In fact Attenborough himself – although he managed the finances of a major TV network for five years – makes a personal virtue of not being a business guy. Nevertheless, he has enormous appeal. I’ve met him and he’s even better in the flesh than on screen. Today he’s an old man, and yet he’s courageous and gracious enough to show the vulnerability of age.
For my desert island, I’d pick Attenborough any day.
Finally, Persona.
“Who to be” sounds like a redundant question for most of the determined, ambitious executives who’ve finally made it to the C-suite.
They know exactly who they are, or should do: most likely they’ve been coached, mentored, counselled and groomed for the top spot. Executive search experts and HR gurus have submitted them to every known form of psychometric testing. How could they fail to know?
But whatever they know for themselves, they must project those certainties to lesser mortals; employees, customers, stakeholders. They must breathe confidence, wisdom, inspiration – and the whole raft of shared values on which their brands (both personal and corporate) are built. They must explain what they believe in and ask others to follow them into the future.

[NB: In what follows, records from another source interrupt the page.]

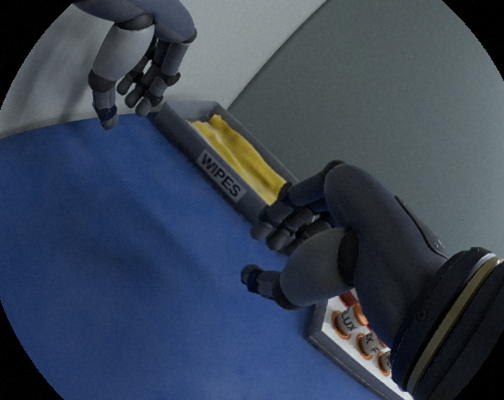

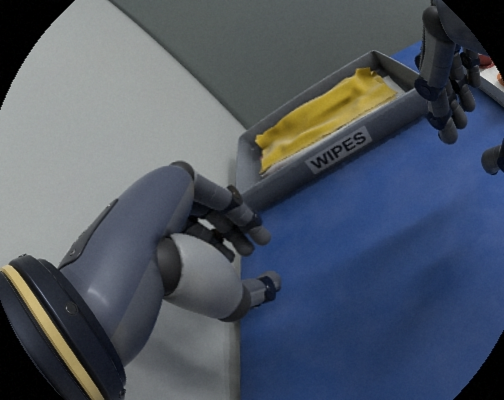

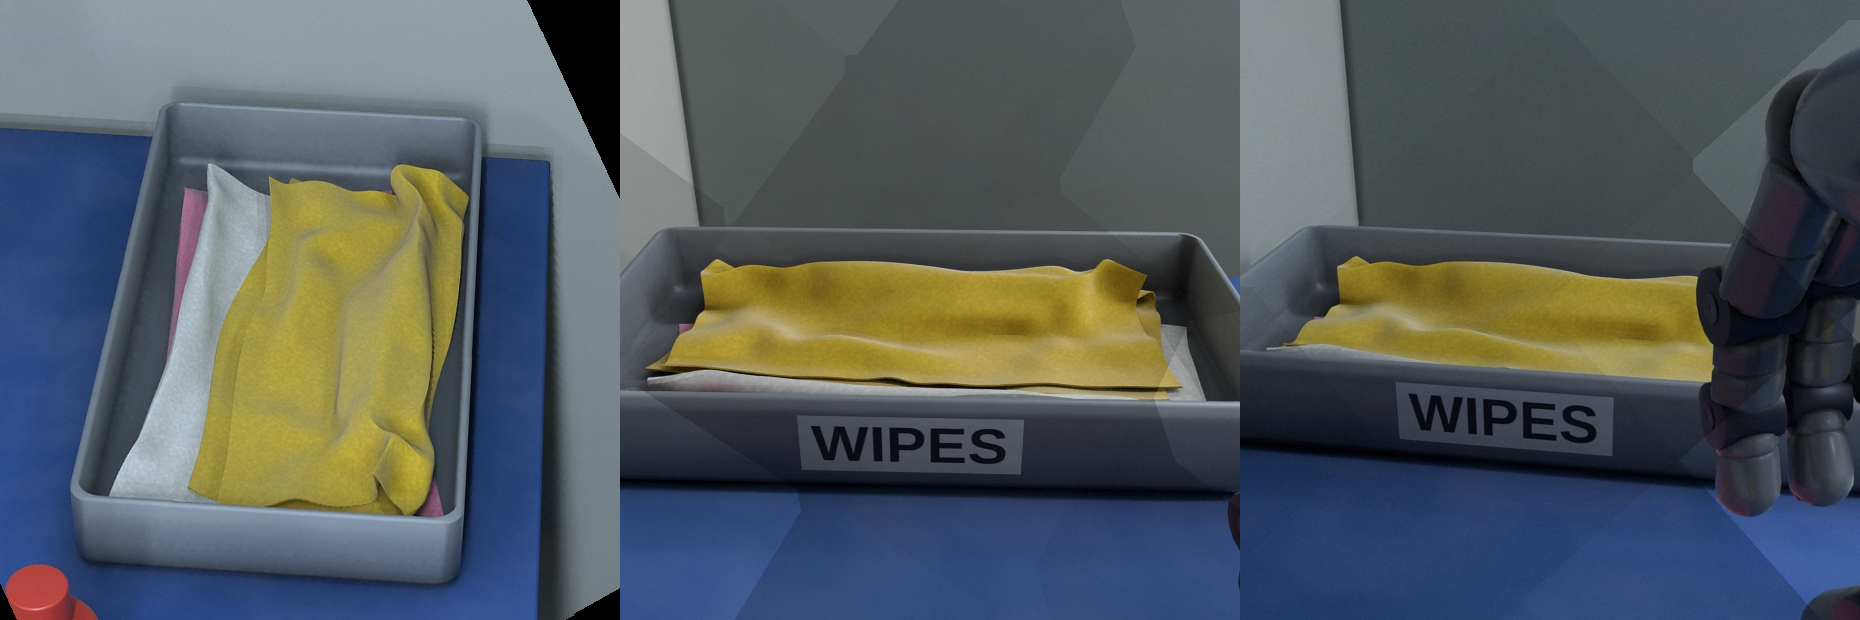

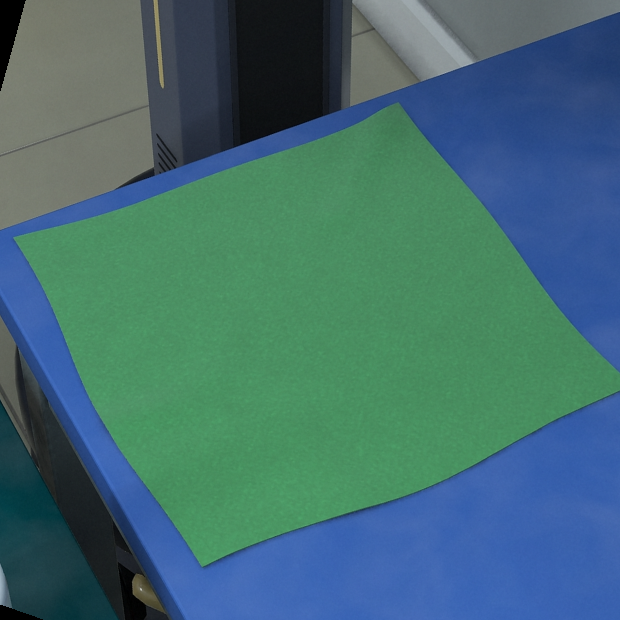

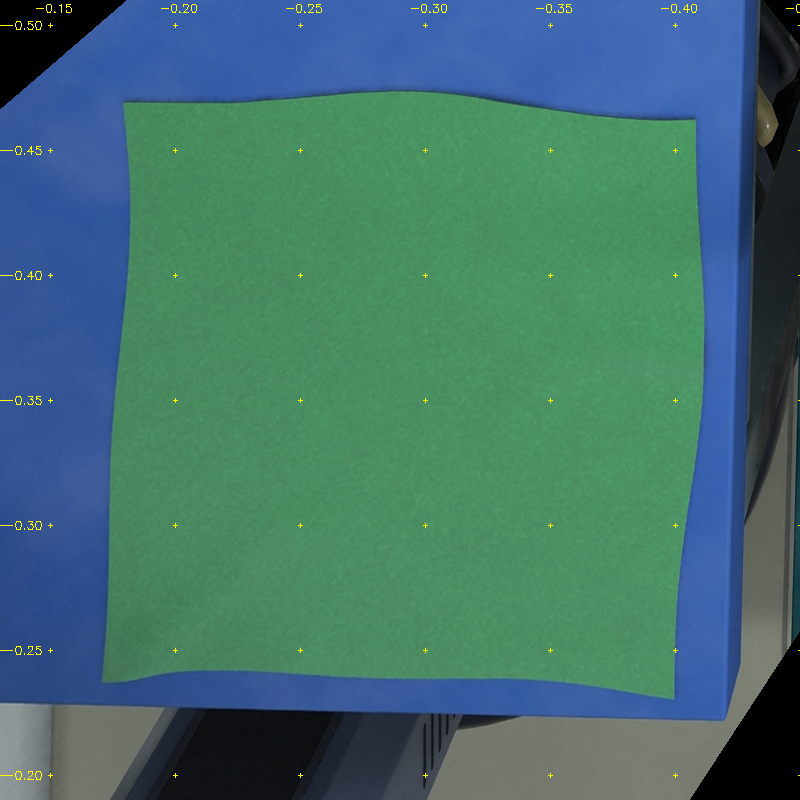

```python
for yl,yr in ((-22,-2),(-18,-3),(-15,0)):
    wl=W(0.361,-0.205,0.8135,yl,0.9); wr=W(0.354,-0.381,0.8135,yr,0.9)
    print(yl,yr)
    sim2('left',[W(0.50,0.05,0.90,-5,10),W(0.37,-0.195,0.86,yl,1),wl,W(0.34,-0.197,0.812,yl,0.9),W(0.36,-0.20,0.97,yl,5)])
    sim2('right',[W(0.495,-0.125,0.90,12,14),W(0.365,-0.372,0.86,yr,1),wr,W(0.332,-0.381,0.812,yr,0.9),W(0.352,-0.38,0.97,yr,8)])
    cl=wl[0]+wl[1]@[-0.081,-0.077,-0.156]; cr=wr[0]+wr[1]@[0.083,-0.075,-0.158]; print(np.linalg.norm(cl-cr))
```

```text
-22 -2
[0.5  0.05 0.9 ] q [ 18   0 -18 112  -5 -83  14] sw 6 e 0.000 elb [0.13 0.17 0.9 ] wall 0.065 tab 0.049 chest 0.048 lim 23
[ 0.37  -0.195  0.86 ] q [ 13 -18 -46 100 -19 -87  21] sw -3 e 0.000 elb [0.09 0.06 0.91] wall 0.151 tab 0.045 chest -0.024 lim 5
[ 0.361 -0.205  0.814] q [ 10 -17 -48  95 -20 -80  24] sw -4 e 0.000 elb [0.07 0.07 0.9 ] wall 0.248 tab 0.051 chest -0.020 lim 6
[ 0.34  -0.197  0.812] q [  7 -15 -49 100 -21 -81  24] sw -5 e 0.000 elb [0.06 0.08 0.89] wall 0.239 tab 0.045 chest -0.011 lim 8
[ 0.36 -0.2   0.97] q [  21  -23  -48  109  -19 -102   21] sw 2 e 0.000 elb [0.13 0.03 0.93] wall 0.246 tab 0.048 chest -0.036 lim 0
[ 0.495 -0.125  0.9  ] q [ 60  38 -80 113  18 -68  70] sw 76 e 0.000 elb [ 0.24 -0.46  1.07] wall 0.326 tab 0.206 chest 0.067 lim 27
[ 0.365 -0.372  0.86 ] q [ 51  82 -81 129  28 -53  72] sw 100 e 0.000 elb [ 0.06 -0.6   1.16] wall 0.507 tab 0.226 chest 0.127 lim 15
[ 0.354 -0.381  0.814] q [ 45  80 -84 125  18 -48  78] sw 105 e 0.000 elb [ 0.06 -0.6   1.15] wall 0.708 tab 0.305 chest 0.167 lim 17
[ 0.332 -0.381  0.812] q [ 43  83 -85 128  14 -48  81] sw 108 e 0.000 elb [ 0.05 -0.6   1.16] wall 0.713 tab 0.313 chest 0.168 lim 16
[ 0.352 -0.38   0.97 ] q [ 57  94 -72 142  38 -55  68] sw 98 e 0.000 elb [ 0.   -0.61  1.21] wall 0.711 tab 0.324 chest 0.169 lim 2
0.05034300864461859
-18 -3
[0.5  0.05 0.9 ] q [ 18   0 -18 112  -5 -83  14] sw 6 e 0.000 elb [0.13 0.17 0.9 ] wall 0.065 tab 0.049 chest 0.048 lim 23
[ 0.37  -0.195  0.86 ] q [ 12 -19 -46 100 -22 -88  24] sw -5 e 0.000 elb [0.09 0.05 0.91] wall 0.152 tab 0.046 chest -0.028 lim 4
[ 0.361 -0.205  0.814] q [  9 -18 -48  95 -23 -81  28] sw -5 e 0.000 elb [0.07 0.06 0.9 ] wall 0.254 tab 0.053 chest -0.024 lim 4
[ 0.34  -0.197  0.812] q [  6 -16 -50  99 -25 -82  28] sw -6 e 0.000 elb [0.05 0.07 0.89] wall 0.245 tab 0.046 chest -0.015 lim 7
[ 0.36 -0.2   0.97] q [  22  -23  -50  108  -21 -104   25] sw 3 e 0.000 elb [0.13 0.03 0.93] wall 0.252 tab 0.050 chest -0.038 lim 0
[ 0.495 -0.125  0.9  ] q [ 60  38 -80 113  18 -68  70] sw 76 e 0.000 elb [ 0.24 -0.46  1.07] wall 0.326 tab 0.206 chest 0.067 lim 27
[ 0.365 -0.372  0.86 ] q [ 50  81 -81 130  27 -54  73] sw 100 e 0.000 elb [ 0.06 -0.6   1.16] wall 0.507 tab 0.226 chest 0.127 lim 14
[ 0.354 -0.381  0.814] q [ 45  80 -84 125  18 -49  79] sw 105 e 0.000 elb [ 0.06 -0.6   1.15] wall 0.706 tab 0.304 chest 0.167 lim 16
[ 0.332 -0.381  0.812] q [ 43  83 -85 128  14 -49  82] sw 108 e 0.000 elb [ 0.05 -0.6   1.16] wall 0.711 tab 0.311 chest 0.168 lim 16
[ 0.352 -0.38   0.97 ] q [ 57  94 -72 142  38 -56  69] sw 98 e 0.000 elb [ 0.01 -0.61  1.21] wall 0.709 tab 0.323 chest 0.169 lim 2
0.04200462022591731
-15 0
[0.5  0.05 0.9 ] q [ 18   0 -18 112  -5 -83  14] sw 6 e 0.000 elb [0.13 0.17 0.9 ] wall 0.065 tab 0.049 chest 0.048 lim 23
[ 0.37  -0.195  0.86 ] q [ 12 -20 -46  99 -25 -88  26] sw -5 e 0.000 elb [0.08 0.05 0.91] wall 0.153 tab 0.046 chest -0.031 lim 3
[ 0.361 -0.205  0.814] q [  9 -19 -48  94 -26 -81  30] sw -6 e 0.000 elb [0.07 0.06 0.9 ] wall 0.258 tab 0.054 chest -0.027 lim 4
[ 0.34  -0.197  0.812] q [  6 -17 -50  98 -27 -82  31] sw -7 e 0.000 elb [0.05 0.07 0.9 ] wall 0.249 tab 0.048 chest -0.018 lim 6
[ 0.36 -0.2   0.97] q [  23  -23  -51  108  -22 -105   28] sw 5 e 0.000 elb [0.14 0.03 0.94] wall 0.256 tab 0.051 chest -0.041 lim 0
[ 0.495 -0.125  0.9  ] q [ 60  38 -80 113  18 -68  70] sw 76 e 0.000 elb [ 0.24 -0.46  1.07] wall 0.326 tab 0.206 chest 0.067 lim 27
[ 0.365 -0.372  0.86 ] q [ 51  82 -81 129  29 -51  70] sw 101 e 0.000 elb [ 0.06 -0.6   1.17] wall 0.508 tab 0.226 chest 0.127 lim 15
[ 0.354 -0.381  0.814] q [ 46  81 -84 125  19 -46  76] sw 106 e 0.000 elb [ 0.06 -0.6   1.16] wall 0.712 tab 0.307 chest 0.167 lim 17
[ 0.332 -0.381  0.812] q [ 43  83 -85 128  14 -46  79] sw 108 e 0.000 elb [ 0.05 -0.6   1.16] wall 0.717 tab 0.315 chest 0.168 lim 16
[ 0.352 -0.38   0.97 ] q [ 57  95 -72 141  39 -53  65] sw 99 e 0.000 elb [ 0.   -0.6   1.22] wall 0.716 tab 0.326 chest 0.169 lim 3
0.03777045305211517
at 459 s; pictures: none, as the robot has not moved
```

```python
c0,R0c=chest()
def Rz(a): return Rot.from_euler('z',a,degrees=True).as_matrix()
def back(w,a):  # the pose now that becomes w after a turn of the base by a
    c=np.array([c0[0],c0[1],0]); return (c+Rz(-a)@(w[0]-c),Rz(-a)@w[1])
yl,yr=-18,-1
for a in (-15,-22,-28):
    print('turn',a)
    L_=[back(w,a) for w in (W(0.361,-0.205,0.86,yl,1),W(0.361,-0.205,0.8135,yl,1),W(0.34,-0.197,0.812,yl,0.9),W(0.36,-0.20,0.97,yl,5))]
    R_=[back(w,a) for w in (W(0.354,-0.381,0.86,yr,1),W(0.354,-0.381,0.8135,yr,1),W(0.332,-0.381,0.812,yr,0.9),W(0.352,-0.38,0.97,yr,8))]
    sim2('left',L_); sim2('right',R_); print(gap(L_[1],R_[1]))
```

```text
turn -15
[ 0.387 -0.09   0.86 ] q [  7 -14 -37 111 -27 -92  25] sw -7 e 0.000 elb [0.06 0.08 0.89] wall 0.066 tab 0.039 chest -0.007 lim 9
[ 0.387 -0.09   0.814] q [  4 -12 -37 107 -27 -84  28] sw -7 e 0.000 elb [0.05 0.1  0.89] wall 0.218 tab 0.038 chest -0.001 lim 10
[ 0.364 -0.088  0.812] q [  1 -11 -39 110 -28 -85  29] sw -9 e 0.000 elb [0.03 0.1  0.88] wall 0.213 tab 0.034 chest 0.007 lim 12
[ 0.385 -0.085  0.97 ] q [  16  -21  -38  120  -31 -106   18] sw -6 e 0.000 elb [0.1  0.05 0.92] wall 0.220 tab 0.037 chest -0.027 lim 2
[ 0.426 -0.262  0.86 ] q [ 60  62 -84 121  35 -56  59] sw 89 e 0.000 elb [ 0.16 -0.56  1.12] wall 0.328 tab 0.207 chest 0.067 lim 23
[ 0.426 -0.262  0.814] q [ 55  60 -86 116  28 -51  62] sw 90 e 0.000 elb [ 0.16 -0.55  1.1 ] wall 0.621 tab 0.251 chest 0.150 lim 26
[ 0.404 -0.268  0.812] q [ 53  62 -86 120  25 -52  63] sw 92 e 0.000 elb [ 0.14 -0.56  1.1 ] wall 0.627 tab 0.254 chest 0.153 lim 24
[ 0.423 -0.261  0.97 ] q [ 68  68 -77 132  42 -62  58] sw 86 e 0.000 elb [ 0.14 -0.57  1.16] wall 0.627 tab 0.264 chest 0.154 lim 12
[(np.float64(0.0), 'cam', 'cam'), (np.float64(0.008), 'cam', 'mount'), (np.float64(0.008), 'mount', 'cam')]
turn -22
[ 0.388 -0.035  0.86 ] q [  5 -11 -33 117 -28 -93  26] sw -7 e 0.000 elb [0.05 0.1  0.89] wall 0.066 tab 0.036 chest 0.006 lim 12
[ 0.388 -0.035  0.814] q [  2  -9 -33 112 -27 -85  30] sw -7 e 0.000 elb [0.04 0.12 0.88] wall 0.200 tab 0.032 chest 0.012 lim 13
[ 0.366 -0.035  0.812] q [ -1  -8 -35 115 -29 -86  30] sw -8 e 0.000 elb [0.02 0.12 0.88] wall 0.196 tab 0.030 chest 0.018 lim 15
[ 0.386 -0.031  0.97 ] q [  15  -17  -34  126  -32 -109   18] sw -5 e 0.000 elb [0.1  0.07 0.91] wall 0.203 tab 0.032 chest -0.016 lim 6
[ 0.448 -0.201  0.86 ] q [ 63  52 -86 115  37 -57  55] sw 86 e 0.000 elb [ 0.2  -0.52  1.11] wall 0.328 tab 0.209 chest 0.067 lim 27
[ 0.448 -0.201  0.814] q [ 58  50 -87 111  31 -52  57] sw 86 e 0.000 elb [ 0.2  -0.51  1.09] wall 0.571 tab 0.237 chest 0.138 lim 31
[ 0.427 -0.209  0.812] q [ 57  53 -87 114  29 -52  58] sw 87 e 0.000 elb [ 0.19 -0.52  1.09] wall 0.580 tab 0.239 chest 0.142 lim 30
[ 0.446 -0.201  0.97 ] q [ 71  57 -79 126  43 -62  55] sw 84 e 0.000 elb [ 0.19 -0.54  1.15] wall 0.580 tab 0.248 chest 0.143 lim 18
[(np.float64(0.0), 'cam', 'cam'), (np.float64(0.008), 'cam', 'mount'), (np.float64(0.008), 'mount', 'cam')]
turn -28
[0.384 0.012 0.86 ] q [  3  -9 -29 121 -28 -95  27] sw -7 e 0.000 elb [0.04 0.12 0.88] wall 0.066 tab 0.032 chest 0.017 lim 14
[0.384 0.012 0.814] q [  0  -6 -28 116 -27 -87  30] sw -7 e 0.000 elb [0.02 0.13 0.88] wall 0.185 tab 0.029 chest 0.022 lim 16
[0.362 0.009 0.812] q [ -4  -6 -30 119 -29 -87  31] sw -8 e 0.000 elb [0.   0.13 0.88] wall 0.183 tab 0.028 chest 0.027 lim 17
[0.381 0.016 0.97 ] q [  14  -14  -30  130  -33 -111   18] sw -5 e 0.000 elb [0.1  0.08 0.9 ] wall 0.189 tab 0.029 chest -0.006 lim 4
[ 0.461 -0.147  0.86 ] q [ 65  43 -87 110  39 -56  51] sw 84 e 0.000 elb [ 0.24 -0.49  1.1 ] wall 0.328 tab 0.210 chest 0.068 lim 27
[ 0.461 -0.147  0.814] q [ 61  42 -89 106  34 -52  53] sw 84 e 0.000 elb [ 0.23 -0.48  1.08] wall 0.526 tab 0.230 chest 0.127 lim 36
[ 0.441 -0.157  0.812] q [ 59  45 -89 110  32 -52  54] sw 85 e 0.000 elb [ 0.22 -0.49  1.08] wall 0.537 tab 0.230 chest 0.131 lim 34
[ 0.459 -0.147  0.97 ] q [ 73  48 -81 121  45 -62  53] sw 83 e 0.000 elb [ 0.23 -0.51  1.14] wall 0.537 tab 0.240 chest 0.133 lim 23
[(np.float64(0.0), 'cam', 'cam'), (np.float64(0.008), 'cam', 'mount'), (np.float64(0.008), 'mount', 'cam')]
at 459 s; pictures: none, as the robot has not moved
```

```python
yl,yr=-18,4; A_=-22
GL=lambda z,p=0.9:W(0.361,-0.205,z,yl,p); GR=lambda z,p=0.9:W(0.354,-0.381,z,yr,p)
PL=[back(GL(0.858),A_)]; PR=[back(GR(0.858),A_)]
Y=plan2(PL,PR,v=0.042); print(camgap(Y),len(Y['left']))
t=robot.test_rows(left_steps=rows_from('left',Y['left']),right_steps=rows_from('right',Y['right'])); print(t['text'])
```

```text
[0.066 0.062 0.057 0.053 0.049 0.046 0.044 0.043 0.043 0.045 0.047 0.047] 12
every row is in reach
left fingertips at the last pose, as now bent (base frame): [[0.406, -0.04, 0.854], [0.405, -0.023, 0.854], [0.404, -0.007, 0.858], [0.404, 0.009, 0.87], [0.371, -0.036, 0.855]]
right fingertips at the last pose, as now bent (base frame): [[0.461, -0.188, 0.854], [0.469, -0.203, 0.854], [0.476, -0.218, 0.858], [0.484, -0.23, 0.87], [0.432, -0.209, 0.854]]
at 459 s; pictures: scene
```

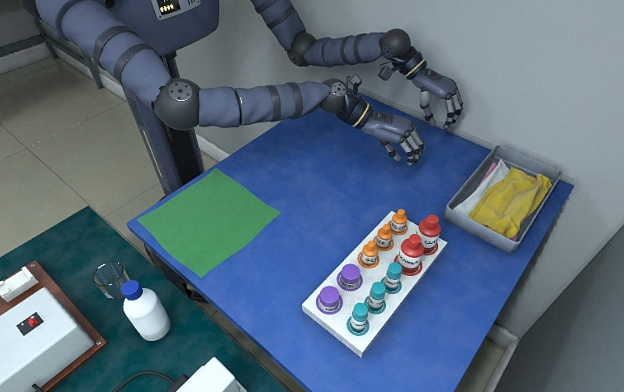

This is the really hard stuff of the “soft stuff.” In The King’s Speech, George VI wins our respect for his dogged persona. We know he’s not brilliant and has been thrust into a job he didn’t want.
In the final scenes, though, we see ordinary men and women listening to his 3rd September 1939 wartime address, ready to follow his example into war, suffering, and ultimate victory.
And all in a broadcast of just 5 minutes, 44 seconds. I hope that finally answers the question about how long is long enough.